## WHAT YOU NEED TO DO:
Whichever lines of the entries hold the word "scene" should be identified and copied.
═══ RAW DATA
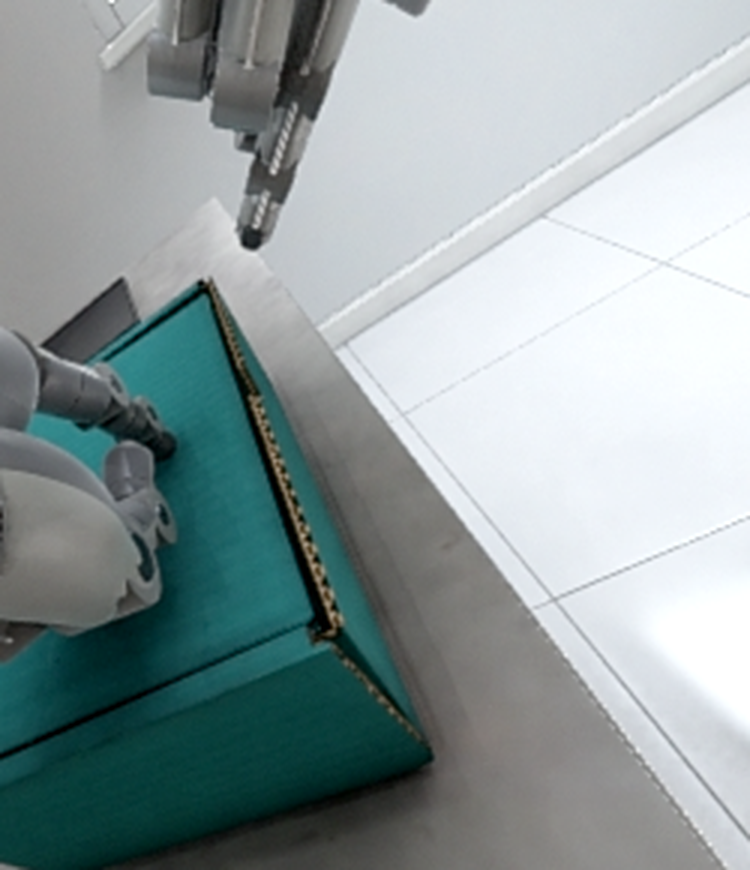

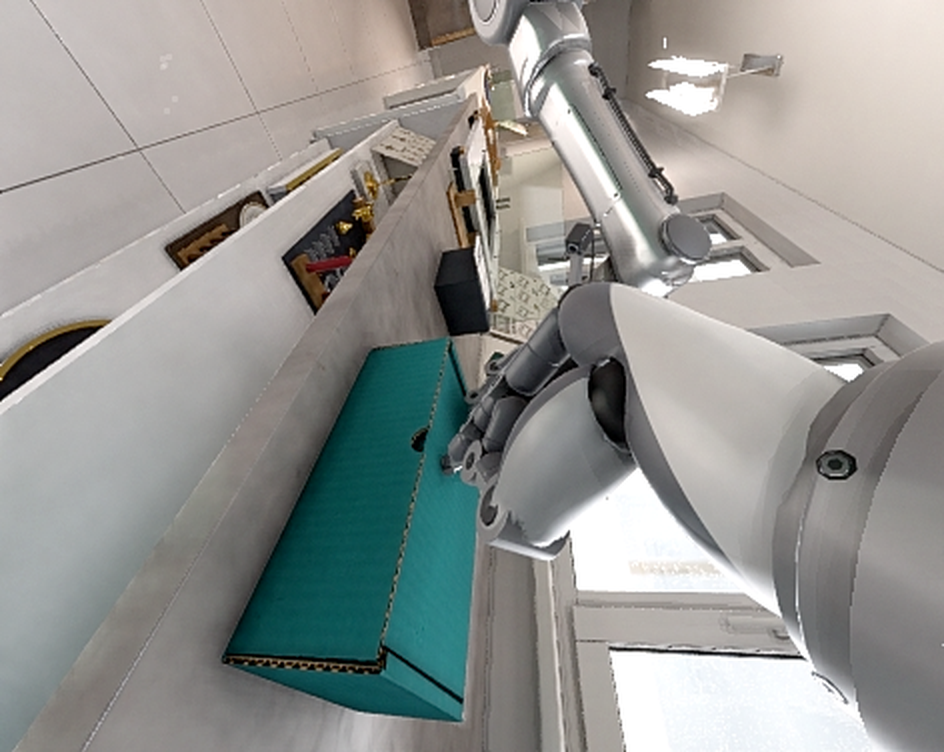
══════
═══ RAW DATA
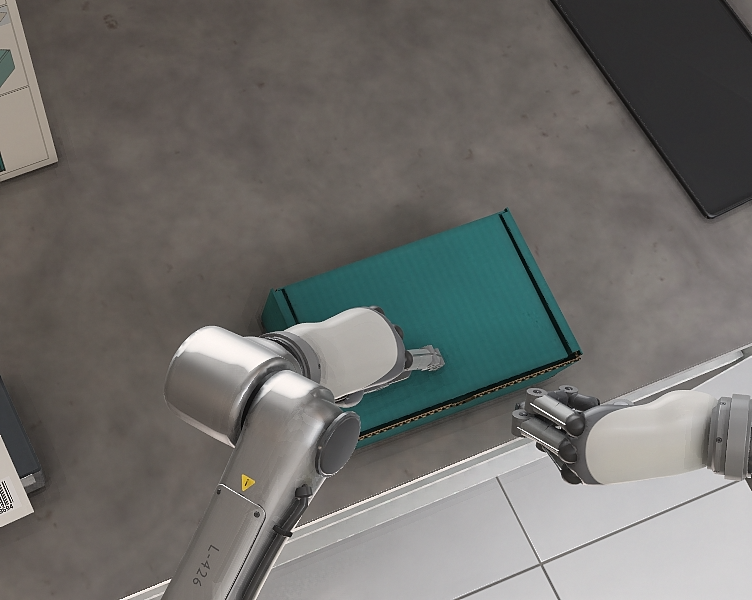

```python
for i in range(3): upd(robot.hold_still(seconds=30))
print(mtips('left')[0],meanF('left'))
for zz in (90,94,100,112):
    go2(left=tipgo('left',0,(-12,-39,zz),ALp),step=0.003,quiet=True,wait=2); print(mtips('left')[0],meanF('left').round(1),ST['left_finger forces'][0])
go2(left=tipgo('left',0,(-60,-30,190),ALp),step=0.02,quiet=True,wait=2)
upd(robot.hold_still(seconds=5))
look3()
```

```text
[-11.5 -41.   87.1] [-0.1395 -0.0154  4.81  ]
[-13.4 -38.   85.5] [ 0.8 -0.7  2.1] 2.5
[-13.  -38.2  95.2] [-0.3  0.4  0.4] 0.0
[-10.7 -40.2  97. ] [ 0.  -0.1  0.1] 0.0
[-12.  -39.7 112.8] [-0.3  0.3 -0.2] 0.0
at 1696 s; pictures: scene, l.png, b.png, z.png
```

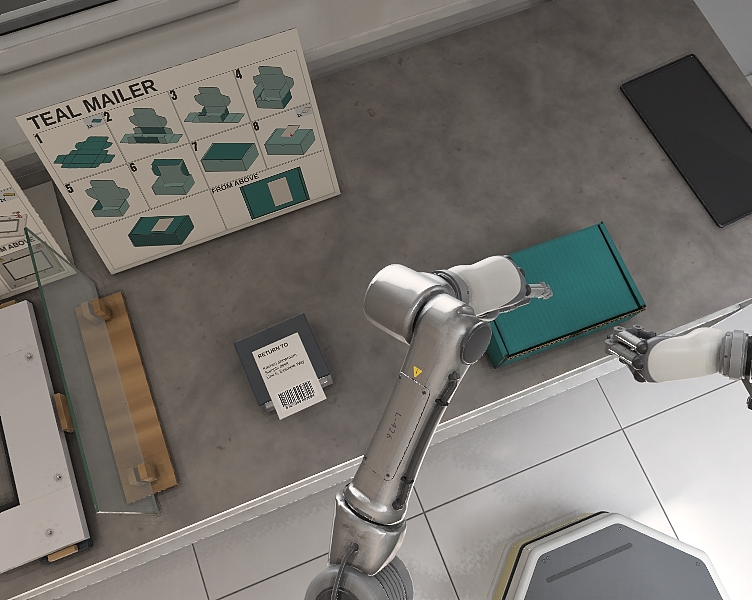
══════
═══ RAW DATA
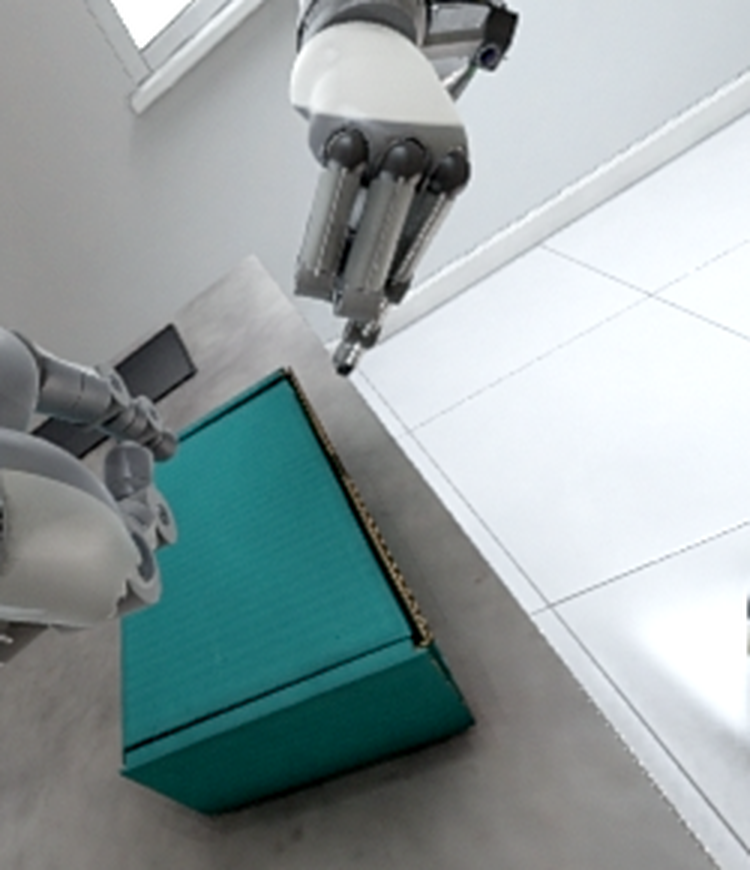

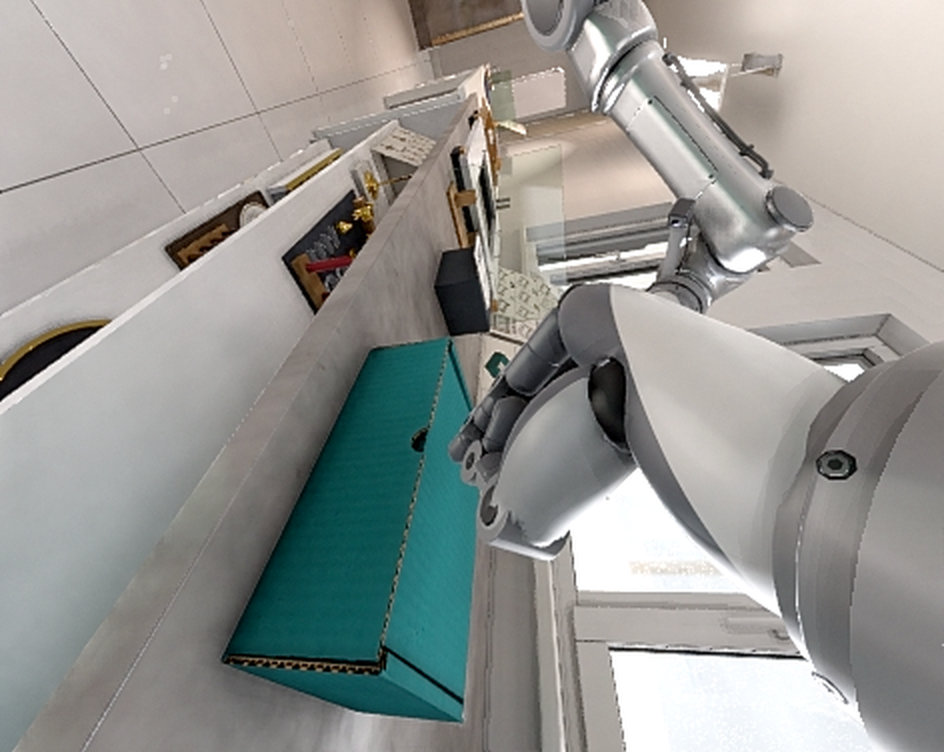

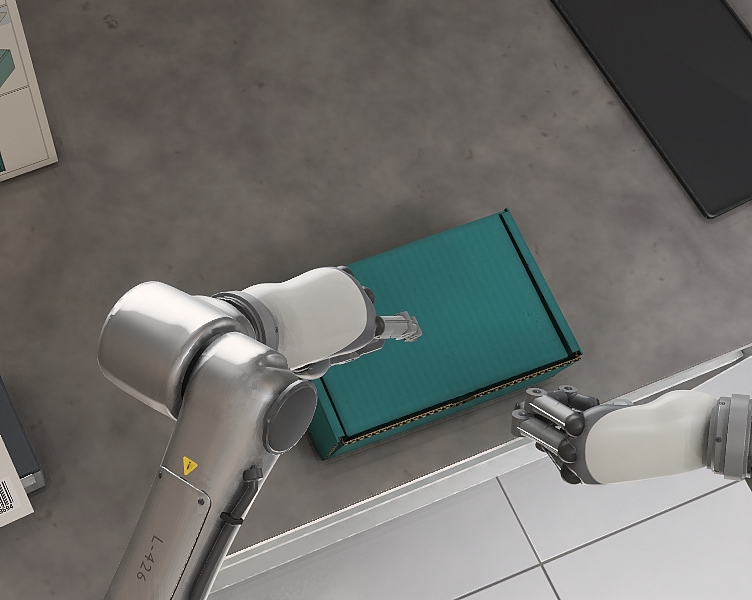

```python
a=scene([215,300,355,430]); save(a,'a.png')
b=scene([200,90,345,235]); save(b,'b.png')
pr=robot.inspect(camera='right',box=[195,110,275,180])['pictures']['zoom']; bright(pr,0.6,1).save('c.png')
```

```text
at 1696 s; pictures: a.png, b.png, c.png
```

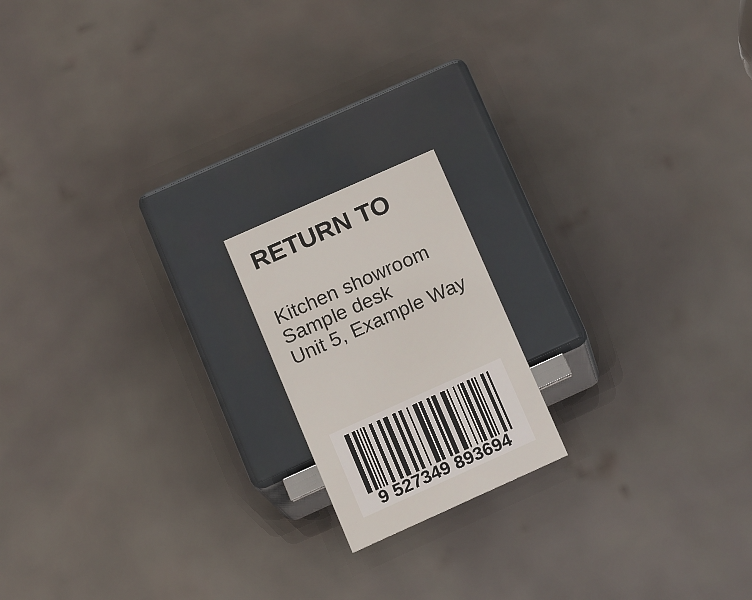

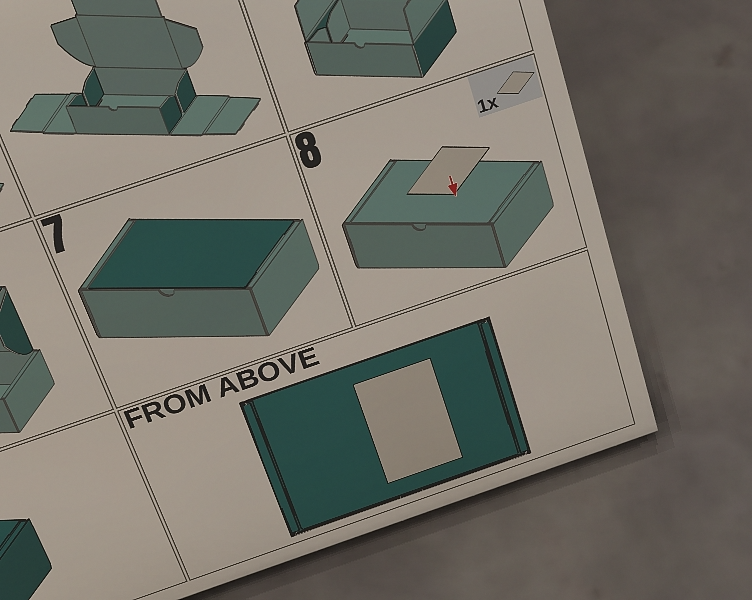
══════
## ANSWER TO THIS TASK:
at 1696 s; pictures: scene, l.png, b.png, z.png
a=scene([215,300,355,430]); save(a,'a.png')
b=scene([200,90,345,235]); save(b,'b.png')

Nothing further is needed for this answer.